There are only two ways to break out of this cycle.:

One is to have an infinite number of rounds so that players are always at risk of being punished in the future for bad behavior in the present. We’re not going to do that though for the simple reason that there is no way to run an infinite number of Prisoner’s Dilemmas on a finite computer.

The other way to break the cycle is to introduce more players.

Iterated Group Prisoner’s Dilemma

The iterated group prisoners dilemma works the same as the normal iterated prisoner dilemma except that you have several different players who get randomly paired up before every round.

This drastically changes the dynamics of the game.
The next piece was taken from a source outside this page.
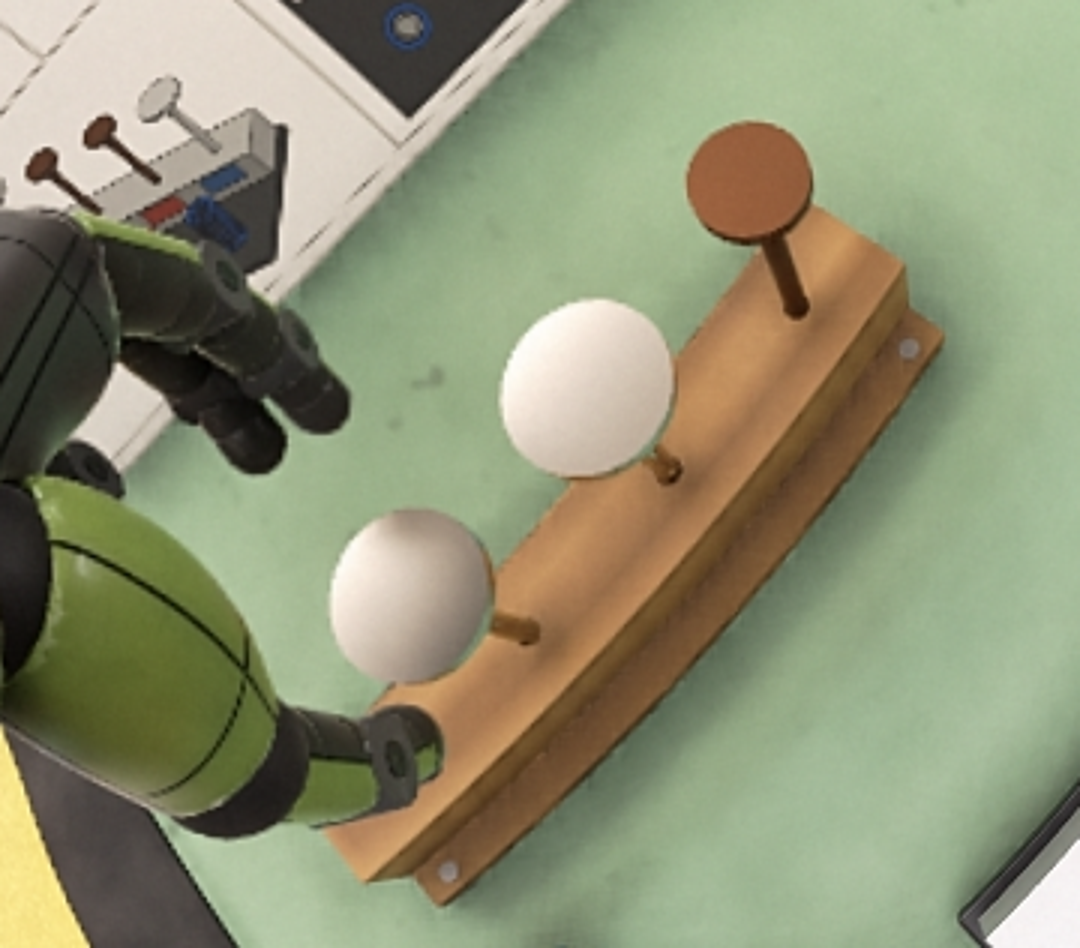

In a two-player prisoner’s dilemma double defection is a “stable” strategy because it means neither player will get ahead of the other. You might be losing two points every round but the other guy is too so you aren’t actually losing.

But when there’s a group? Now a players who is constantly losing two points from double defection can end up falling behind other pairs of players who cooperate and thus only lose one point per round. Suddenly it’s not enough to try and figure out whether your current partner is going to cooperate or defect; you also have to worry about whether other players in other matches are cooperating or defecting.
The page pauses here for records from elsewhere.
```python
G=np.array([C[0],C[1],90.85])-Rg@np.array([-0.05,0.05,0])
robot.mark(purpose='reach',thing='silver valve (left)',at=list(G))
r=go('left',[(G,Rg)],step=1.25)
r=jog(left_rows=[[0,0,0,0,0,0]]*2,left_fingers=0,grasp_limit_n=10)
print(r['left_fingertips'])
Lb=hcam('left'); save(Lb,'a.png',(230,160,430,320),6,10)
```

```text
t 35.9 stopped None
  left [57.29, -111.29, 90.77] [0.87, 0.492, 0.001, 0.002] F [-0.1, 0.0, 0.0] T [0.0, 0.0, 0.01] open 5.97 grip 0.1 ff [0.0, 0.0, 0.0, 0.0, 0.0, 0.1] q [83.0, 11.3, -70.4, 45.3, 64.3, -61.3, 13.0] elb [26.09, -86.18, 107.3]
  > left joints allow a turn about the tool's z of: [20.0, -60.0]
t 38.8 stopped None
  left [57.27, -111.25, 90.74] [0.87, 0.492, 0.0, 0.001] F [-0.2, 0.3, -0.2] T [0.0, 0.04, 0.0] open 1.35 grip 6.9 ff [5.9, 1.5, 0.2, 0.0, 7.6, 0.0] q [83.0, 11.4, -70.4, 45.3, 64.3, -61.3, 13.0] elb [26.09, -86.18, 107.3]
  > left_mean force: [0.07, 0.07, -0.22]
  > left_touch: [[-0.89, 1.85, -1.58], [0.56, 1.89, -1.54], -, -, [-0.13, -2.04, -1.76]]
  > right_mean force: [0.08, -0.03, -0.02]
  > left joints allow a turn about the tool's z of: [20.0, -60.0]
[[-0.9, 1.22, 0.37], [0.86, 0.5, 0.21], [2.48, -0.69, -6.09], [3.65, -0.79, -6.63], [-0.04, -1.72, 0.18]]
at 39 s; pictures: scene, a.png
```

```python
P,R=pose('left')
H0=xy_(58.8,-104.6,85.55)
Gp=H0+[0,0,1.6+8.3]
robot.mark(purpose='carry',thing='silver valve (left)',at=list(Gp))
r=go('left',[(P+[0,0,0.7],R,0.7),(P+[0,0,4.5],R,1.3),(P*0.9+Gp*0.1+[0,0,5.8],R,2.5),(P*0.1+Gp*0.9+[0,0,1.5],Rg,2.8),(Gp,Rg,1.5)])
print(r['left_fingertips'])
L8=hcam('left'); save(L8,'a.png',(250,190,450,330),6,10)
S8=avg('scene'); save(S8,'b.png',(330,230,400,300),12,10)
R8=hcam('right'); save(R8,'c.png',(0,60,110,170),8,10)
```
Interesting… But Is It Useful?

The Iterated Group Prisoners Dilemma is not only mathematically interesting, it is highly relevant to real life. Ever day people are faced with scenarios where they can choose to either work together or try to cheat each other. In the long run it’s best for society when people work together but on an individual level exploiting others can provide huge short term benefits.

So by analyzing the prisoners dilemma we can get some interesting insights into why different societies work the way they do along with some ideas on what sort of ethical systems are and aren’t stable.
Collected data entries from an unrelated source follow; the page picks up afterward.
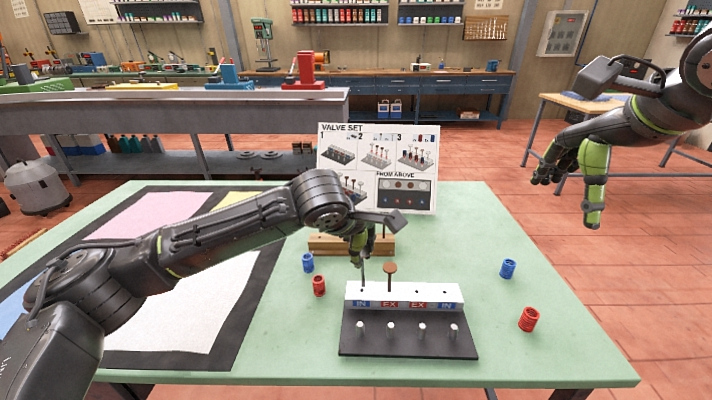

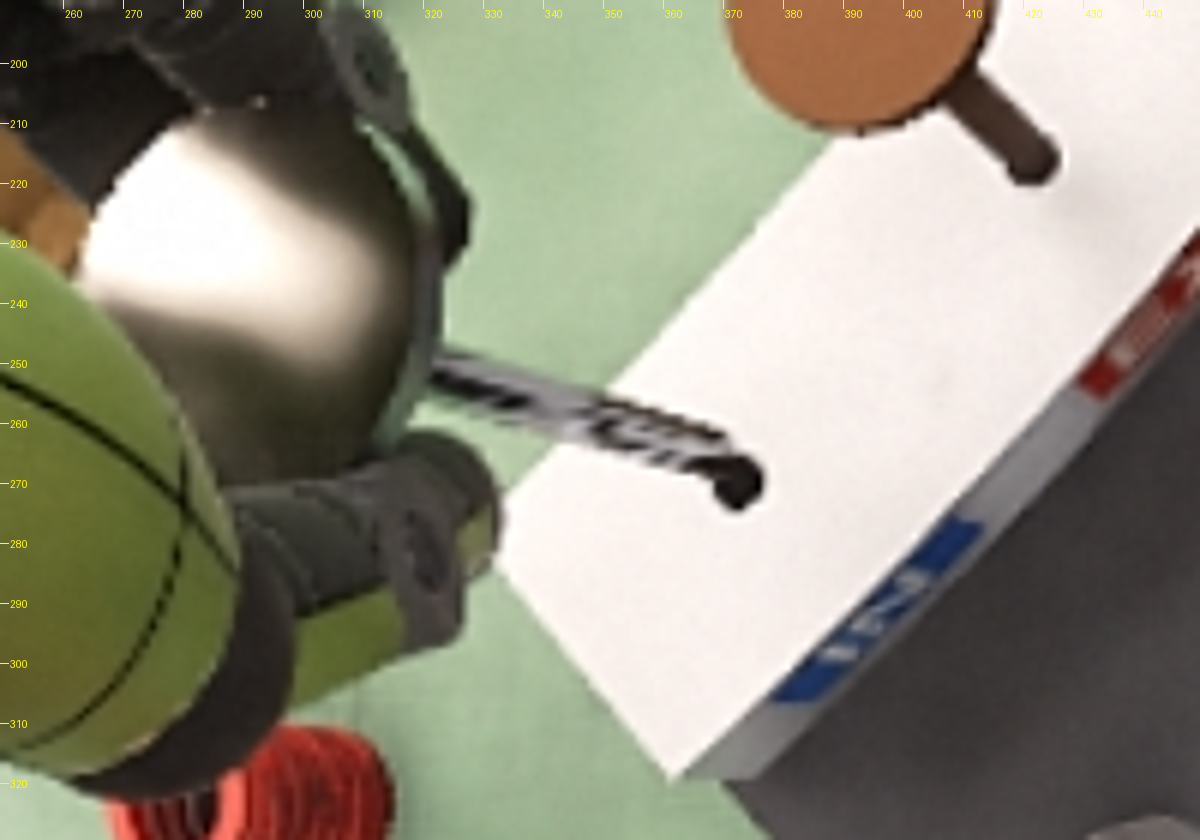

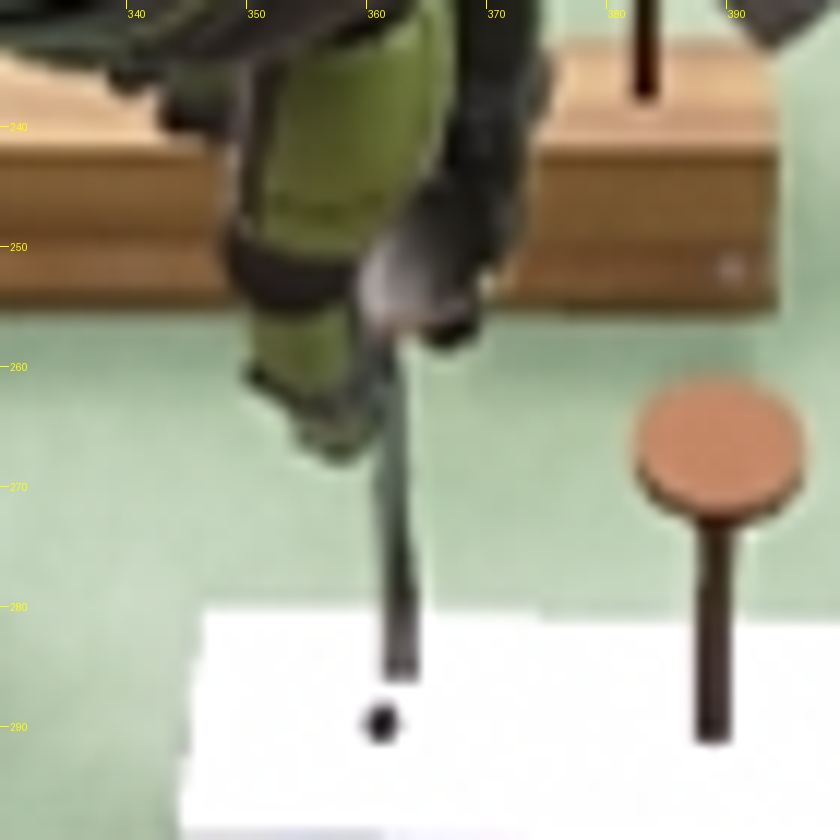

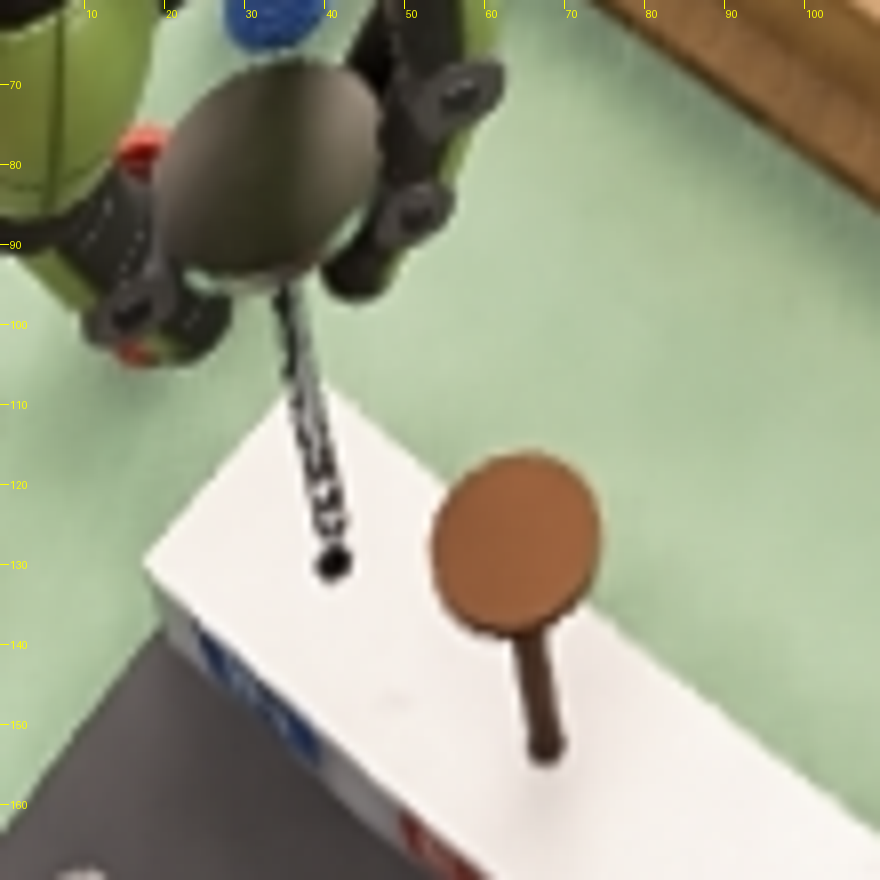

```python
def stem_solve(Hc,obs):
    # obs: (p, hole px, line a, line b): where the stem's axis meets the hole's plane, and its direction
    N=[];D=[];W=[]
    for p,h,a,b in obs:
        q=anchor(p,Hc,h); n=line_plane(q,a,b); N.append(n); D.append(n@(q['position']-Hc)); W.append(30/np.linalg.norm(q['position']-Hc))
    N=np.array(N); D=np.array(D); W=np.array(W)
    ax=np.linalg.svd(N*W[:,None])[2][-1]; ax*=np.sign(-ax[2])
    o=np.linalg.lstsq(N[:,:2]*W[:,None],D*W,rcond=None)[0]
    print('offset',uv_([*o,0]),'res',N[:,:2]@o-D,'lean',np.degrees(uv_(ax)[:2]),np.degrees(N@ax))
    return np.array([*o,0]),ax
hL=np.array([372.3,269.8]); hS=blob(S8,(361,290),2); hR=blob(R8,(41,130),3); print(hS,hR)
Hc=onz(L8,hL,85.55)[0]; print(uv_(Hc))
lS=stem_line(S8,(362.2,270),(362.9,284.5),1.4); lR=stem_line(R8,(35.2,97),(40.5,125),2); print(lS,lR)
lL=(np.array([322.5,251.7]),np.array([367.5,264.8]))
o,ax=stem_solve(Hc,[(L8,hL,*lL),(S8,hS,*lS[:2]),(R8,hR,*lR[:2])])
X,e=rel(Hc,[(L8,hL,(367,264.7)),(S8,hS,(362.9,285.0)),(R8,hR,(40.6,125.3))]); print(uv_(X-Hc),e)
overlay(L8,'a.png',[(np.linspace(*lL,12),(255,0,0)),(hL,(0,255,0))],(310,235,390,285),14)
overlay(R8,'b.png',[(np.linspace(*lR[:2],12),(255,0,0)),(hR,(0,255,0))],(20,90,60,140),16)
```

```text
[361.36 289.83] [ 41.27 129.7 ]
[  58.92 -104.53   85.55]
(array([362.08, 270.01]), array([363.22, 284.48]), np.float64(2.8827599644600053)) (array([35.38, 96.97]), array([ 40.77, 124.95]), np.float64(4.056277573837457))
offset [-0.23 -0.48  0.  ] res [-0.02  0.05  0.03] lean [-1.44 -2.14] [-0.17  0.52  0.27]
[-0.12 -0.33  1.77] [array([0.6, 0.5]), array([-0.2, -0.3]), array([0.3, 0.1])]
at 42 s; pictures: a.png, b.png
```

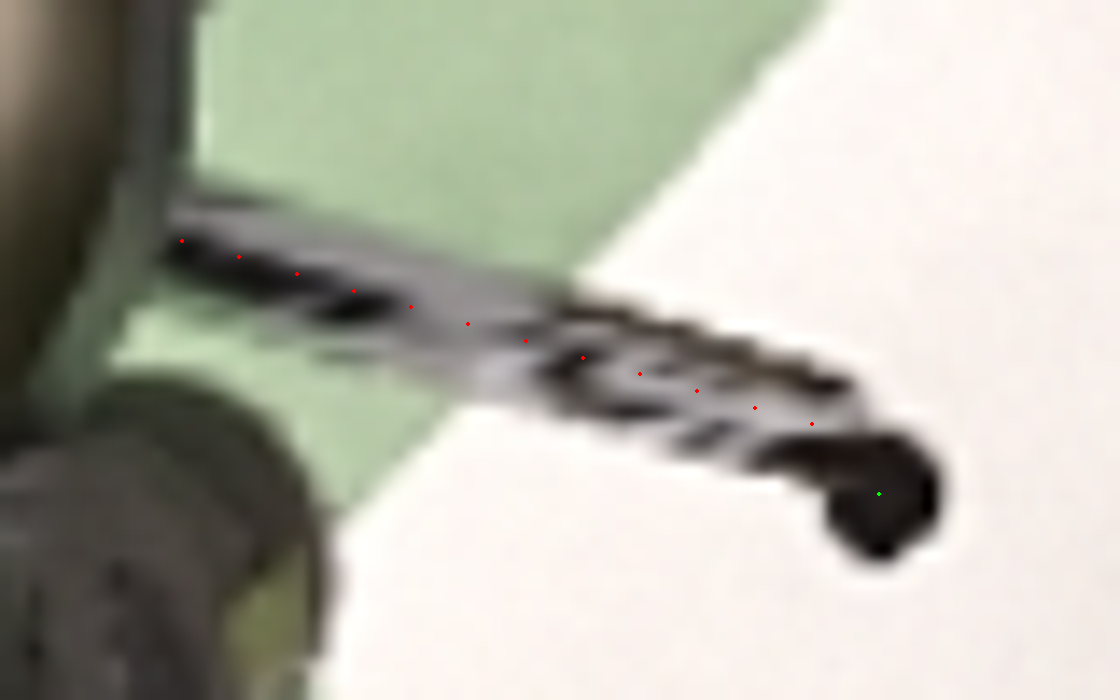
Of course, real life has all sorts of issues that aren’t fully reflected in a simple tool like the prisoners dilemma so don’t think it somehow has all the answers to all our problems. But it’s still better than nothing and at the very least provides a nice topic for small talk with other math geeks.

What Does Any Of This Have To Do With Programming?

As AI enthusiasts we are obviously very interested in writing programs that can make logical decisions, and the prisoners dilemma provides a great sandbox for practicing that skill. It’s simple enough of a scenario to be implemented in less than a page of code while still being complex enough to produce interesting results.

So here’s the plan for this Let’s Program: We’re going to write a Prisoner’s Dilemma simulation along with a few different types of players each with their own strategy for deciding when to cooperate and when to defect. We’ll then run a bunch of simulations and see if we can find any interesting trends.

Like usual this isn’t exactly an original idea. Game theorists have been writing and testing prisoners dilemma programs for years and if you’re familiar with their research you probably already know everything we’re going to cover in this Let’s Program.

But who cares? The goal here is to practice our programming, not push the cutting edge of computer science. And there’s bound to be at least one reader in my audience who isn’t already a game theory expert.

Actually, quick show of hands: Is there anyone here who has never studied game theory before reading this blog?

There, see? That guy over there is the reason we’re doing this. He’s about to learn something cool.